Mercredi 30 janvier 2008
Ces 2 choix ecclésiaux et théologiques nous posent la question de notre rapport à la Bible. Quelle rôle jouent les Ecritures dans notre manière d epenser et de vivre la foi
?
Nous l'avons vu Pierre CH Marcel faire référence à la circoncision et à l'épître aux colossiens; quant à l'argumentation en faveur du baptême des croyants elle a pour elle qu'elle ne fait aucun doute dans des 10 aines de passages de la Bible. Ce qui n'est pas le cas pour le baptême des enfants qui n'est très probablement pas envisagé par le Nouveau Testament. Les tenants du baptême des enfants savent qu'avec la "BIBLE SEULE" ils ne peuvent pas valablement démontrer la validité de leur choix. Aussi ils invoquent la tradition de l'Eglise et des principes théologiques.
Il faut savoir qu'au cours des siècles le baptême a fait souvent question.
J'ai appris à l'Ecole de théologie qu'à l'Epoque de Saint Augustin (354-430) des églises entières étaient remplies de gens non baptisés.
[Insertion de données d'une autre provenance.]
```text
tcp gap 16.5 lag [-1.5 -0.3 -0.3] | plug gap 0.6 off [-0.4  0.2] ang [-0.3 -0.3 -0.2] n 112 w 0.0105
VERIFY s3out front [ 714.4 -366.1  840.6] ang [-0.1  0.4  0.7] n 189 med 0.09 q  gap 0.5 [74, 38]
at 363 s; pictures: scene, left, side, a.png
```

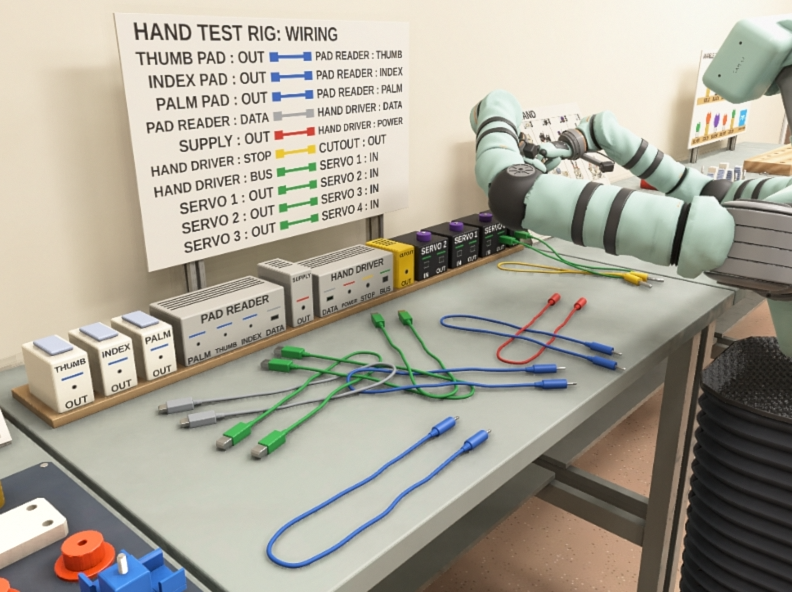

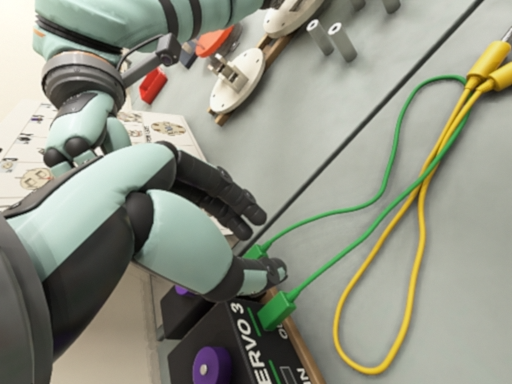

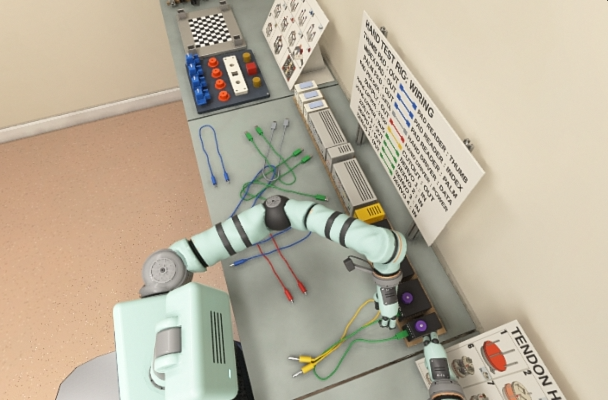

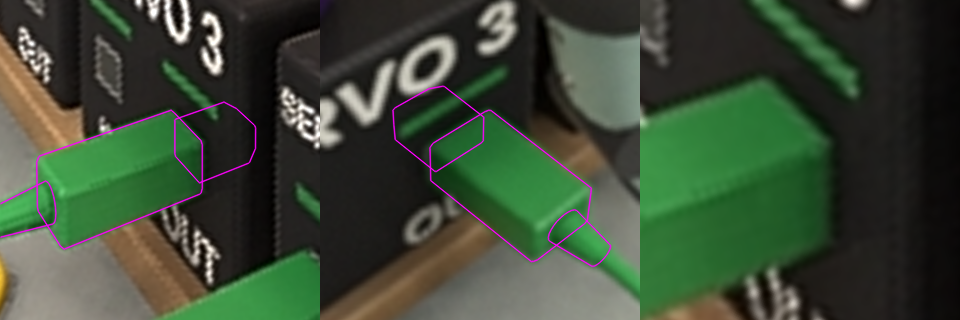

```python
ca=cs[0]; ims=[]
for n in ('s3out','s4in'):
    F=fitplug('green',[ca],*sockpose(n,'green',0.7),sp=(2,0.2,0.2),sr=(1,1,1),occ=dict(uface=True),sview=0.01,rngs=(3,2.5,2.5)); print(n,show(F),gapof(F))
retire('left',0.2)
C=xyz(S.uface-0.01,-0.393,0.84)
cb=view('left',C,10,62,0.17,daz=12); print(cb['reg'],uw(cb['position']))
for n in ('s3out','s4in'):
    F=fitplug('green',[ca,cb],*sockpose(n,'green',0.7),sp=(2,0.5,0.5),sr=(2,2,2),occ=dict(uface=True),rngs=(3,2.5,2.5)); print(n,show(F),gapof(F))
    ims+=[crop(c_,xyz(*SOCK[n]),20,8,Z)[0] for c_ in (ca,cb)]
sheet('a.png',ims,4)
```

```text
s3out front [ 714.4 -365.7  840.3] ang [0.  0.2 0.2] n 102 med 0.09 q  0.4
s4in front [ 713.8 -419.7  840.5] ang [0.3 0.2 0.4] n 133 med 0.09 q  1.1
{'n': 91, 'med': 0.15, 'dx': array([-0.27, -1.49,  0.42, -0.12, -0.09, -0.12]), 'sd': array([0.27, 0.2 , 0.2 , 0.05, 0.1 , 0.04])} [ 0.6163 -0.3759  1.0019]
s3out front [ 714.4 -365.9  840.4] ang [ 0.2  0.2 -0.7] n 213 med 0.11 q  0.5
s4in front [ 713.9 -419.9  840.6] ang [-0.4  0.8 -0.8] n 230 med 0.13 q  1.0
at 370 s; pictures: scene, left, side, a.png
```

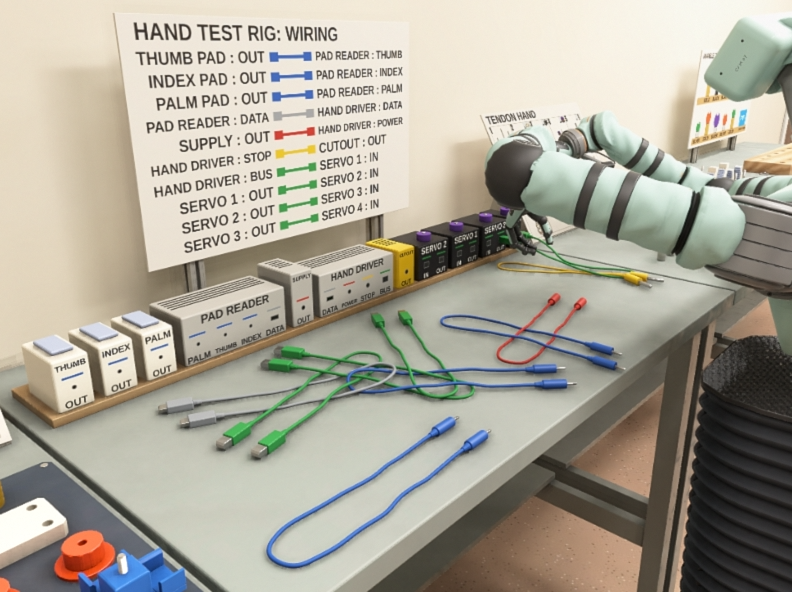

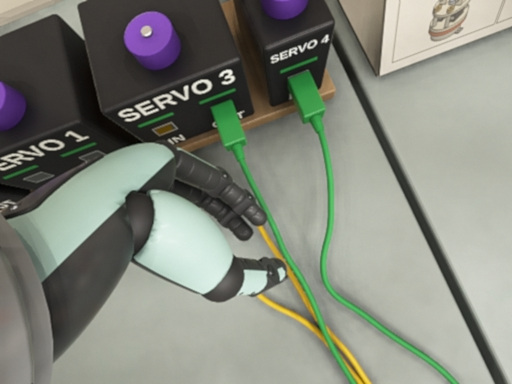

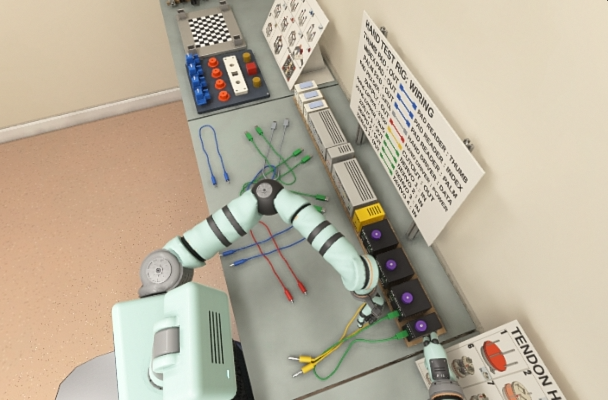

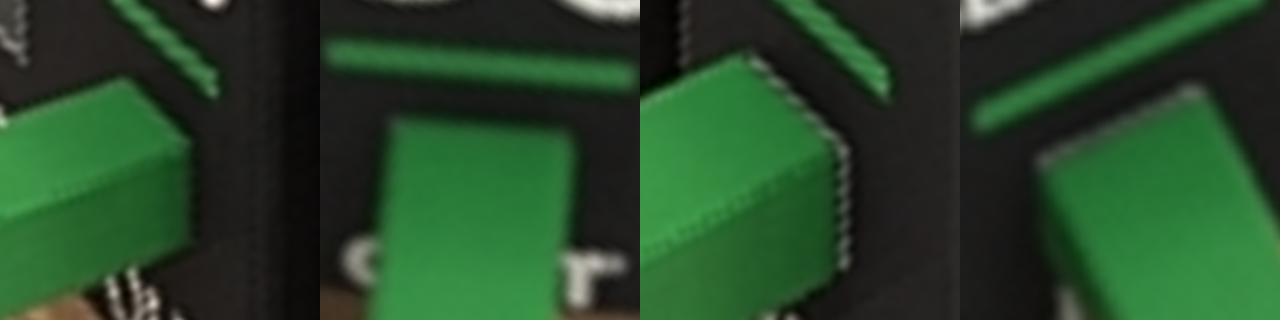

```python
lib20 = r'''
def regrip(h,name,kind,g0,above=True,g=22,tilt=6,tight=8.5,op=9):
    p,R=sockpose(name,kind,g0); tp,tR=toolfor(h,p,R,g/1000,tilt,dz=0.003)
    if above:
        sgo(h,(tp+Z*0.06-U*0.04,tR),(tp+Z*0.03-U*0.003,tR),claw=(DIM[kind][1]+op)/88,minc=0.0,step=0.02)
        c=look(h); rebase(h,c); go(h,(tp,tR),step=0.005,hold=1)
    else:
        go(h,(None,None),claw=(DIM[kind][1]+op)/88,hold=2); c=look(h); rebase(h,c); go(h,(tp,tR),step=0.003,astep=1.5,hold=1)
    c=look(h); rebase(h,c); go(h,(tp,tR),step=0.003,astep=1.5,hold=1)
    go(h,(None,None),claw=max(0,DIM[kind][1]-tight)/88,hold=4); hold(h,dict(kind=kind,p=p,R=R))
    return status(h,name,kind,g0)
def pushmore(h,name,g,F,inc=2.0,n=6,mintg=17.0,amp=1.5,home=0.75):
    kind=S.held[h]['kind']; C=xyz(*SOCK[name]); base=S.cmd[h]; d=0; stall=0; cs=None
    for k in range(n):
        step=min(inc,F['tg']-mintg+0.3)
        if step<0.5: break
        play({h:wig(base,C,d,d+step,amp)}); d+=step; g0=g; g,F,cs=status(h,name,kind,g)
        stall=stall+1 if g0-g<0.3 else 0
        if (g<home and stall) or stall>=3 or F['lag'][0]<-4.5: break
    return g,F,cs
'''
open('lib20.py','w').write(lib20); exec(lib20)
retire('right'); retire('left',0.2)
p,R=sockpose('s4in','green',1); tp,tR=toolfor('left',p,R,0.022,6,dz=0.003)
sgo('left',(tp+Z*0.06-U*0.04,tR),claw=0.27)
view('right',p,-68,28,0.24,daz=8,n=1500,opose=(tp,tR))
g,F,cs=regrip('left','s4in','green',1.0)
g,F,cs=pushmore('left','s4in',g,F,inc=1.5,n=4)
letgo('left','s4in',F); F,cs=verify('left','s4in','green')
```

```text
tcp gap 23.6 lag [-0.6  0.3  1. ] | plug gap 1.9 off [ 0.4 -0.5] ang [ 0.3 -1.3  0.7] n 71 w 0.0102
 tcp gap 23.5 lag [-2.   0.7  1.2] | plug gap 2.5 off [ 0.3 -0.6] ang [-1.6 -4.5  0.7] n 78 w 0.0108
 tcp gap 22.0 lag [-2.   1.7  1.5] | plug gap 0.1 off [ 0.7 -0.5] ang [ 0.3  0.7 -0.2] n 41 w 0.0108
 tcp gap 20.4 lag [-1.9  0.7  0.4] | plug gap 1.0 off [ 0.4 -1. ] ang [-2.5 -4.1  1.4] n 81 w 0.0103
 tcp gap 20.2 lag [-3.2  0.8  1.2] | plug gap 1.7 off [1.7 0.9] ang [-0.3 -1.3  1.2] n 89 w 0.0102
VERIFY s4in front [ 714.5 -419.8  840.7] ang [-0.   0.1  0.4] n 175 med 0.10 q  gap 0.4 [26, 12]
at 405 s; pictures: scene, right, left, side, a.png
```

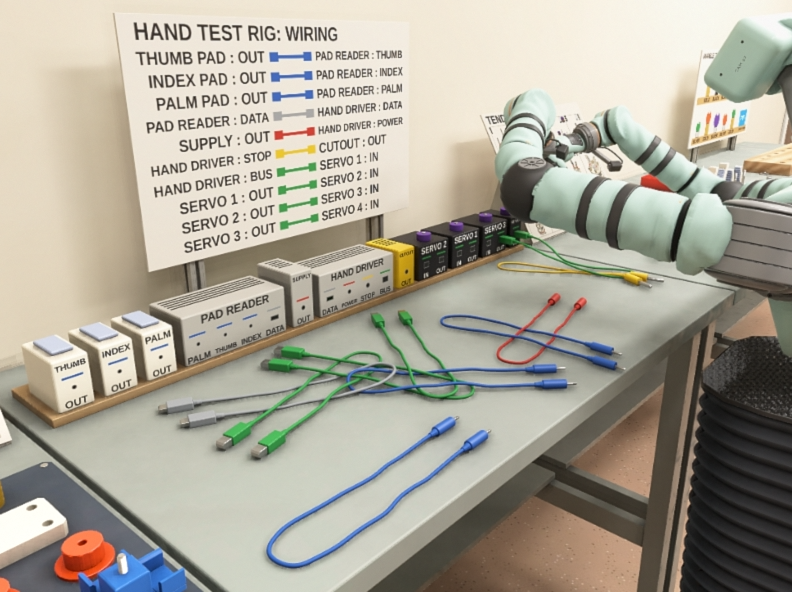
S'engager à marcher à la suite du Christ avait de quoi faire peur à qui voulait prendre le temps de réfléchir.
Rappelez-vous ce qu'on a lu : - C'est l'action de se lier par une promesse, c'est une convention qui nous fait entrer dans un état où l'on n'est plus aussi libre qu'auparavant-
On pouvait aussi avoir peur de renier sa foi, de trahir Jésus, de ne pas arriver à lutter avec le saint esprit pour la vie sainte et de perdre le salut. On préférait alors demander le baptême quand on se sentait bien prêt de mourir. De cette manière on pensait avoir moins de risque de trahir son engagement.
Nous voyons là une dérive quand à l'importance de la "réponse" de l'homme. Dérive qu'on peut retrouver me semble-t-il dans la formulation moderne suivante :
"Certaines églises exigent que le baptême soit le couronnement non seulement d'une instruction religieuse complète, mais de la volonté de se consacrer au service de J.C. dans la repentance et dans la foi. … Il consacre la décision du croyant." P.C.Marcel. Il me semble que ce risque existe à chaque fois qu'on met l'accent sur l'homme et non sur l'œuvre de Dieu.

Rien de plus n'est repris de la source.